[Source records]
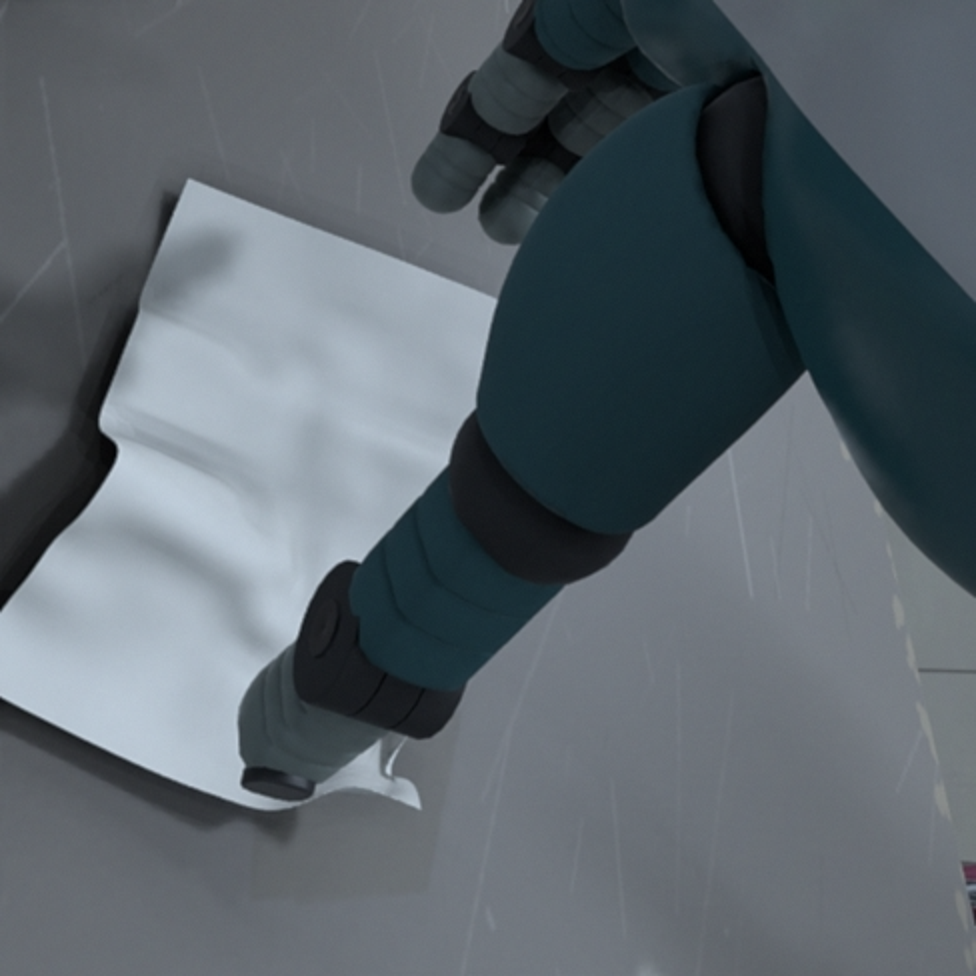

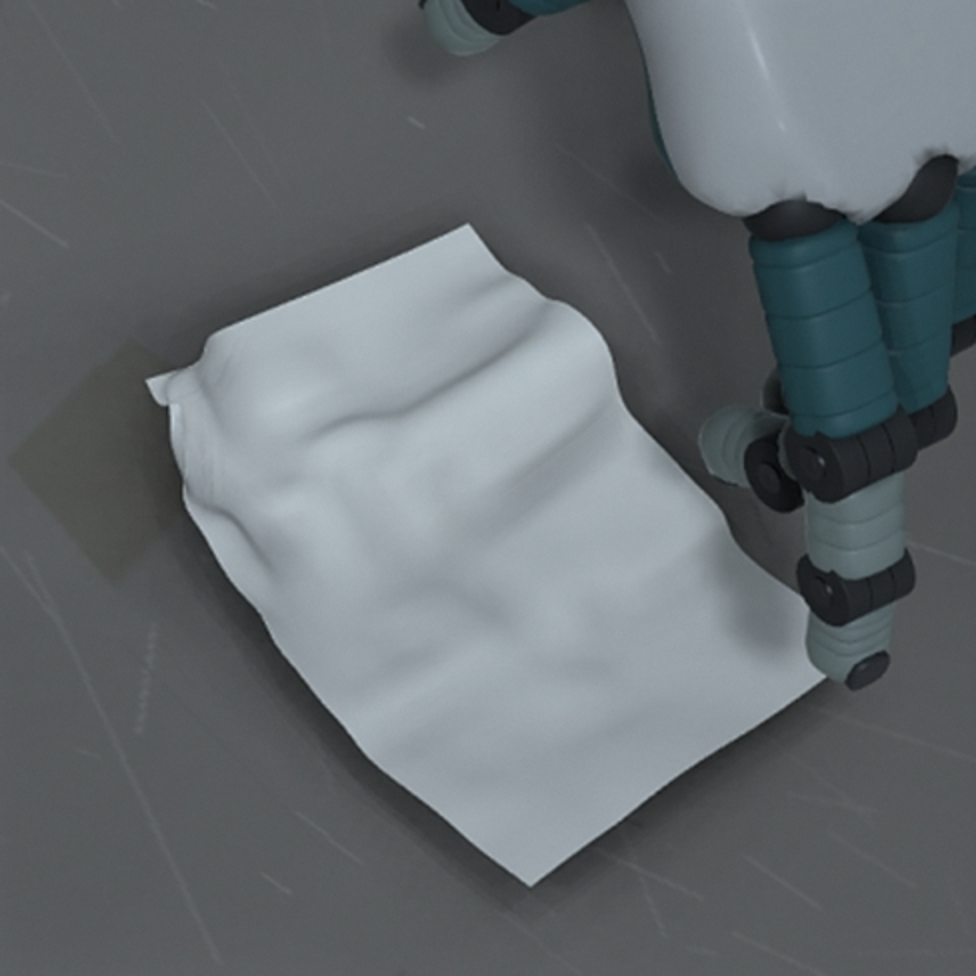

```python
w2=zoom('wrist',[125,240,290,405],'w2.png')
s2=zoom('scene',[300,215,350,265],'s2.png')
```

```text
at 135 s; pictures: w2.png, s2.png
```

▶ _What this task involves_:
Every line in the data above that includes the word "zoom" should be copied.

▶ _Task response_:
w2=zoom('wrist',[125,240,290,405],'w2.png')
s2=zoom('scene',[300,215,350,265],'s2.png')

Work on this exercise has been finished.